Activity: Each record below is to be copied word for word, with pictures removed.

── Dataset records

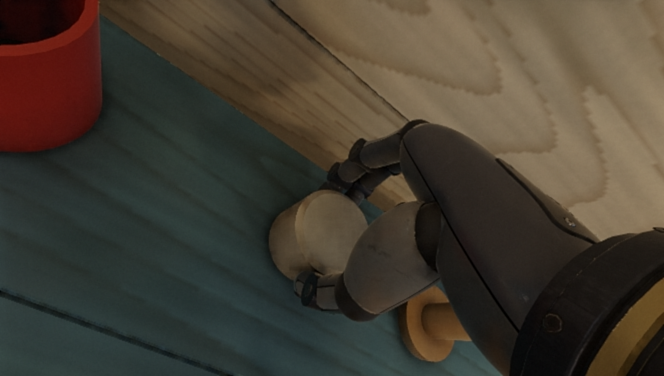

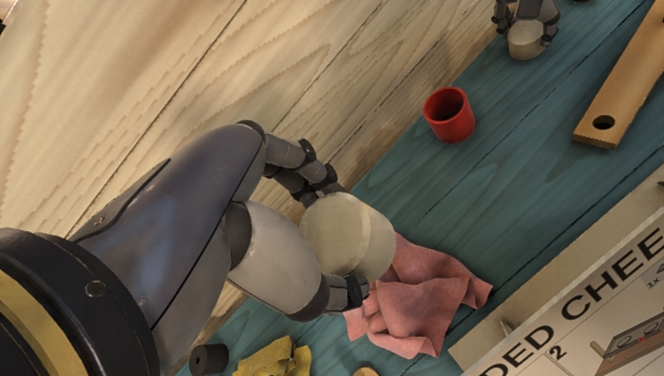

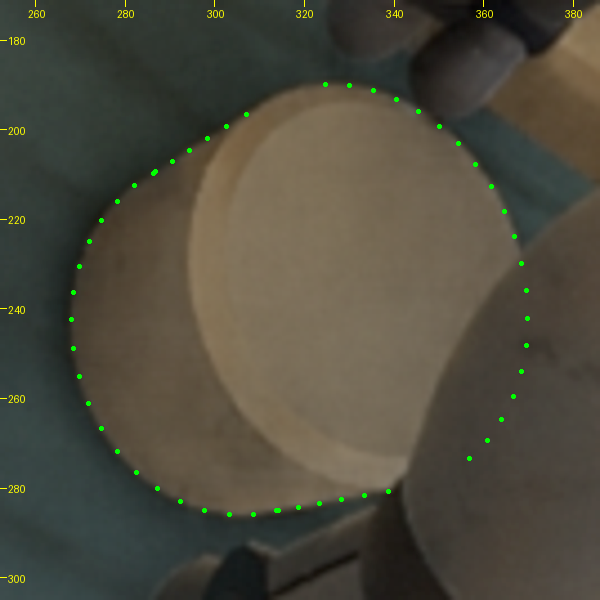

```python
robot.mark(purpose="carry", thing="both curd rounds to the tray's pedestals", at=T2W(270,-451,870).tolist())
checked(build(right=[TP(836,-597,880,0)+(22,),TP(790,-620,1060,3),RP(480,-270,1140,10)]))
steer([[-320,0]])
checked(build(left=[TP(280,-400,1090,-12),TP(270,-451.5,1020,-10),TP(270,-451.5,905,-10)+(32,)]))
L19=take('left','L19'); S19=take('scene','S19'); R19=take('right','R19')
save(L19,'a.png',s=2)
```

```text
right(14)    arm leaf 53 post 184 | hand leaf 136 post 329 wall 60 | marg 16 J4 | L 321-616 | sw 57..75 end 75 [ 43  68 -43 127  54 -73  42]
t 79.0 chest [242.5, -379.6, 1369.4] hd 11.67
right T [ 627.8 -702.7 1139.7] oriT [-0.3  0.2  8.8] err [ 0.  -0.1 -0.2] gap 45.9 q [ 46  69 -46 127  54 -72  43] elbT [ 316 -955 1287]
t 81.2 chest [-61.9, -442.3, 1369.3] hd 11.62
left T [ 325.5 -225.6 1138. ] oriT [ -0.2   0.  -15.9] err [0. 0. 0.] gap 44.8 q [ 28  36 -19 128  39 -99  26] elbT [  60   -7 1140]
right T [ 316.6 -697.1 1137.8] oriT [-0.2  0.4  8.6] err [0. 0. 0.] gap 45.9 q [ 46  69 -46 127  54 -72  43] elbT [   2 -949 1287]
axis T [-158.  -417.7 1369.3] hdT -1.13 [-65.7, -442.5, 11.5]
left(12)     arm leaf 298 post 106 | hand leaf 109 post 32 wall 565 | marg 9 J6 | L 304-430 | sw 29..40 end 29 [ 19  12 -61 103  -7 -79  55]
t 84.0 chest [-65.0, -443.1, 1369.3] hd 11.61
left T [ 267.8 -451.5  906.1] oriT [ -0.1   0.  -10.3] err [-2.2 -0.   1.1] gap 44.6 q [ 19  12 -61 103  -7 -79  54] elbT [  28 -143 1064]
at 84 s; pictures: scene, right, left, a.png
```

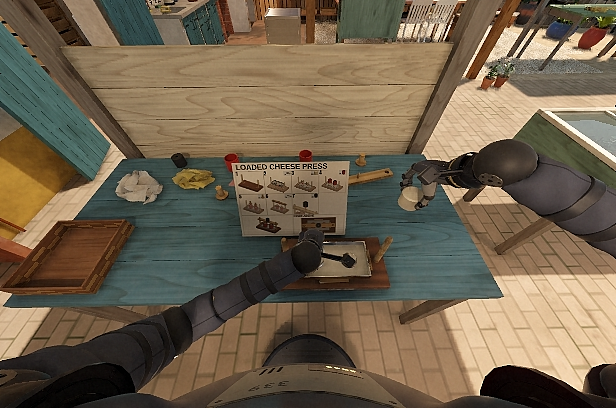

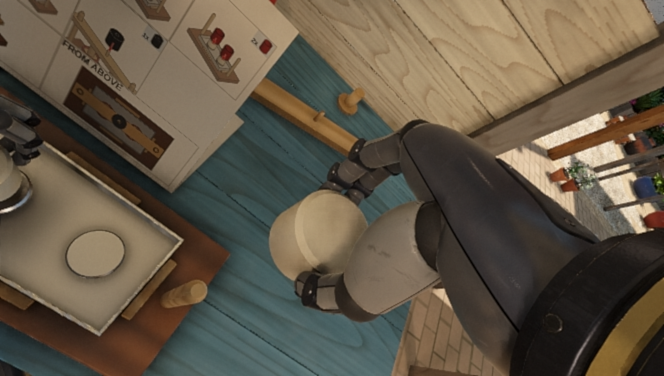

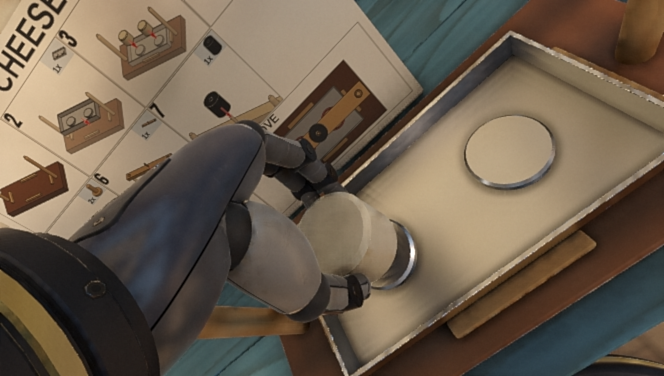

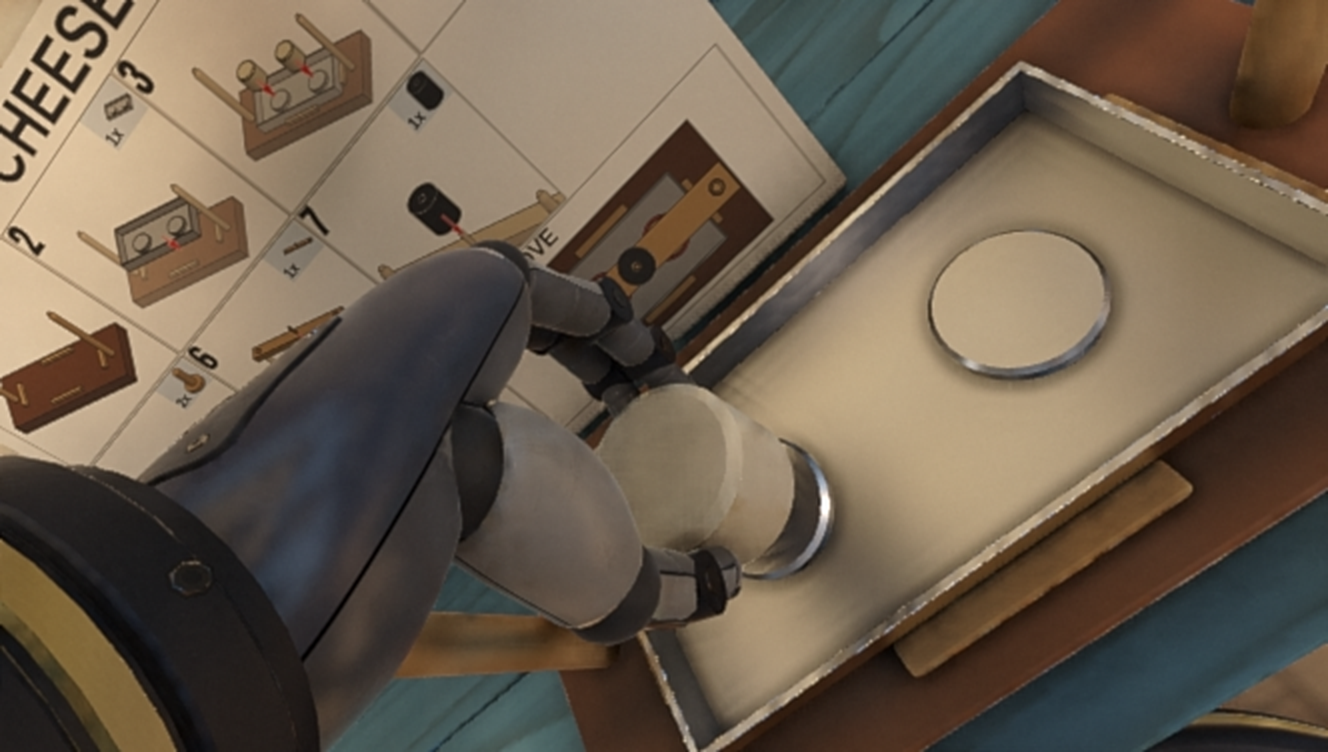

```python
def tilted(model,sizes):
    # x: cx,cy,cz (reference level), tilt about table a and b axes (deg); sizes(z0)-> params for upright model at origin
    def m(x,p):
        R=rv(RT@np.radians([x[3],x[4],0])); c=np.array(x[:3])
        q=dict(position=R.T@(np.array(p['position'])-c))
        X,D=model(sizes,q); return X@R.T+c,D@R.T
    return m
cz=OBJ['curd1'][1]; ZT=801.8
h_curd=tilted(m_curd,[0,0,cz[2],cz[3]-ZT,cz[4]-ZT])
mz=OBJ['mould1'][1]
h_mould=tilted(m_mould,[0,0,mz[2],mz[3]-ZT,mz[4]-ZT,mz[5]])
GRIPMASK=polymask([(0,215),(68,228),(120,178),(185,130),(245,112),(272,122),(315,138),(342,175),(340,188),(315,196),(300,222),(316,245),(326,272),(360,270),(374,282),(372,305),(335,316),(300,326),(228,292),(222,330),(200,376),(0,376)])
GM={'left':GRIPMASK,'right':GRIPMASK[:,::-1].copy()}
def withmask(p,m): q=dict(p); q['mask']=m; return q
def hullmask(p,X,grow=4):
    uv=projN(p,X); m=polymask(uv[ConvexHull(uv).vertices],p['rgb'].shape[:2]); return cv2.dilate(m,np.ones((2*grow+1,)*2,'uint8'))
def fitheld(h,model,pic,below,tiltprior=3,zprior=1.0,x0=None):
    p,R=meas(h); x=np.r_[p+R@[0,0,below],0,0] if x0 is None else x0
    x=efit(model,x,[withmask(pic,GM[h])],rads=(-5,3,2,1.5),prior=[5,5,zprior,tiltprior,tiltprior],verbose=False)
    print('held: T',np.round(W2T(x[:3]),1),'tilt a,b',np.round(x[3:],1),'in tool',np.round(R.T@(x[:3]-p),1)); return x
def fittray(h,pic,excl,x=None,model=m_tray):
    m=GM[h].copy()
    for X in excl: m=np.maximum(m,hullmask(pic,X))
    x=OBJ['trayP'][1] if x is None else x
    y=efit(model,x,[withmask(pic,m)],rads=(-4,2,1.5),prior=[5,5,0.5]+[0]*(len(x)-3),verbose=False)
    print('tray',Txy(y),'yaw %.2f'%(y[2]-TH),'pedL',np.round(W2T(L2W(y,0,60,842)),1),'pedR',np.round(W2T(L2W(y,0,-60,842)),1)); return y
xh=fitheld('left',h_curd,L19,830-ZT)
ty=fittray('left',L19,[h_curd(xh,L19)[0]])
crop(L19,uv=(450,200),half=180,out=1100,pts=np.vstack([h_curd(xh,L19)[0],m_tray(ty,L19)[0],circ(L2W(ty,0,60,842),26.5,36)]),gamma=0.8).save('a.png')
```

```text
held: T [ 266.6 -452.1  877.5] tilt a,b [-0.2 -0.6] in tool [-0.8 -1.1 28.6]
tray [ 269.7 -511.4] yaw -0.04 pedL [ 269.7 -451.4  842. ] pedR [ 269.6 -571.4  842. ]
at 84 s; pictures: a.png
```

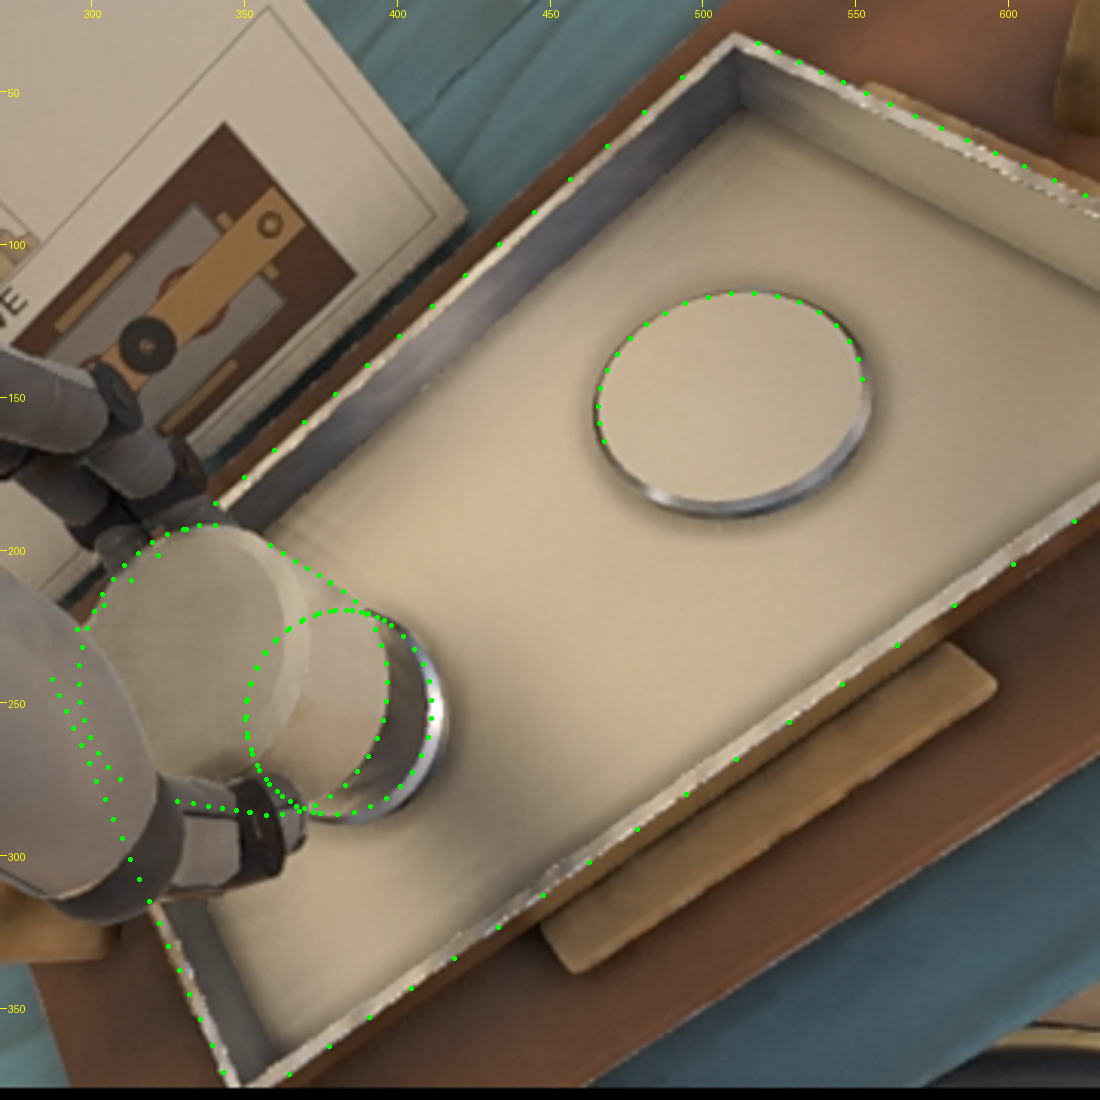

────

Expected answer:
```python
robot.mark(purpose="carry", thing="both curd rounds to the tray's pedestals", at=T2W(270,-451,870).tolist())
checked(build(right=[TP(836,-597,880,0)+(22,),TP(790,-620,1060,3),RP(480,-270,1140,10)]))
steer([[-320,0]])
checked(build(left=[TP(280,-400,1090,-12),TP(270,-451.5,1020,-10),TP(270,-451.5,905,-10)+(32,)]))
L19=take('left','L19'); S19=take('scene','S19'); R19=take('right','R19')
save(L19,'a.png',s=2)
```

```text
right(14)    arm leaf 53 post 184 | hand leaf 136 post 329 wall 60 | marg 16 J4 | L 321-616 | sw 57..75 end 75 [ 43  68 -43 127  54 -73  42]
t 79.0 chest [242.5, -379.6, 1369.4] hd 11.67
right T [ 627.8 -702.7 1139.7] oriT [-0.3  0.2  8.8] err [ 0.  -0.1 -0.2] gap 45.9 q [ 46  69 -46 127  54 -72  43] elbT [ 316 -955 1287]
t 81.2 chest [-61.9, -442.3, 1369.3] hd 11.62
left T [ 325.5 -225.6 1138. ] oriT [ -0.2   0.  -15.9] err [0. 0. 0.] gap 44.8 q [ 28  36 -19 128  39 -99  26] elbT [  60   -7 1140]
right T [ 316.6 -697.1 1137.8] oriT [-0.2  0.4  8.6] err [0. 0. 0.] gap 45.9 q [ 46  69 -46 127  54 -72  43] elbT [   2 -949 1287]
axis T [-158.  -417.7 1369.3] hdT -1.13 [-65.7, -442.5, 11.5]
left(12)     arm leaf 298 post 106 | hand leaf 109 post 32 wall 565 | marg 9 J6 | L 304-430 | sw 29..40 end 29 [ 19  12 -61 103  -7 -79  55]
t 84.0 chest [-65.0, -443.1, 1369.3] hd 11.61
left T [ 267.8 -451.5  906.1] oriT [ -0.1   0.  -10.3] err [-2.2 -0.   1.1] gap 44.6 q [ 19  12 -61 103  -7 -79  54] elbT [  28 -143 1064]
at 84 s; pictures: scene, right, left, a.png
```





```python
def tilted(model,sizes):
    # x: cx,cy,cz (reference level), tilt about table a and b axes (deg); sizes(z0)-> params for upright model at origin
    def m(x,p):
        R=rv(RT@np.radians([x[3],x[4],0])); c=np.array(x[:3])
        q=dict(position=R.T@(np.array(p['position'])-c))
        X,D=model(sizes,q); return X@R.T+c,D@R.T
    return m
cz=OBJ['curd1'][1]; ZT=801.8
h_curd=tilted(m_curd,[0,0,cz[2],cz[3]-ZT,cz[4]-ZT])
mz=OBJ['mould1'][1]
h_mould=tilted(m_mould,[0,0,mz[2],mz[3]-ZT,mz[4]-ZT,mz[5]])
GRIPMASK=polymask([(0,215),(68,228),(120,178),(185,130),(245,112),(272,122),(315,138),(342,175),(340,188),(315,196),(300,222),(316,245),(326,272),(360,270),(374,282),(372,305),(335,316),(300,326),(228,292),(222,330),(200,376),(0,376)])
GM={'left':GRIPMASK,'right':GRIPMASK[:,::-1].copy()}
def withmask(p,m): q=dict(p); q['mask']=m; return q
def hullmask(p,X,grow=4):
    uv=projN(p,X); m=polymask(uv[ConvexHull(uv).vertices],p['rgb'].shape[:2]); return cv2.dilate(m,np.ones((2*grow+1,)*2,'uint8'))
def fitheld(h,model,pic,below,tiltprior=3,zprior=1.0,x0=None):
    p,R=meas(h); x=np.r_[p+R@[0,0,below],0,0] if x0 is None else x0
    x=efit(model,x,[withmask(pic,GM[h])],rads=(-5,3,2,1.5),prior=[5,5,zprior,tiltprior,tiltprior],verbose=False)
    print('held: T',np.round(W2T(x[:3]),1),'tilt a,b',np.round(x[3:],1),'in tool',np.round(R.T@(x[:3]-p),1)); return x
def fittray(h,pic,excl,x=None,model=m_tray):
    m=GM[h].copy()
    for X in excl: m=np.maximum(m,hullmask(pic,X))
    x=OBJ['trayP'][1] if x is None else x
    y=efit(model,x,[withmask(pic,m)],rads=(-4,2,1.5),prior=[5,5,0.5]+[0]*(len(x)-3),verbose=False)
    print('tray',Txy(y),'yaw %.2f'%(y[2]-TH),'pedL',np.round(W2T(L2W(y,0,60,842)),1),'pedR',np.round(W2T(L2W(y,0,-60,842)),1)); return y
xh=fitheld('left',h_curd,L19,830-ZT)
ty=fittray('left',L19,[h_curd(xh,L19)[0]])
crop(L19,uv=(450,200),half=180,out=1100,pts=np.vstack([h_curd(xh,L19)[0],m_tray(ty,L19)[0],circ(L2W(ty,0,60,842),26.5,36)]),gamma=0.8).save('a.png')
```

```text
held: T [ 266.6 -452.1  877.5] tilt a,b [-0.2 -0.6] in tool [-0.8 -1.1 28.6]
tray [ 269.7 -511.4] yaw -0.04 pedL [ 269.7 -451.4  842. ] pedR [ 269.6 -571.4  842. ]
at 84 s; pictures: a.png
```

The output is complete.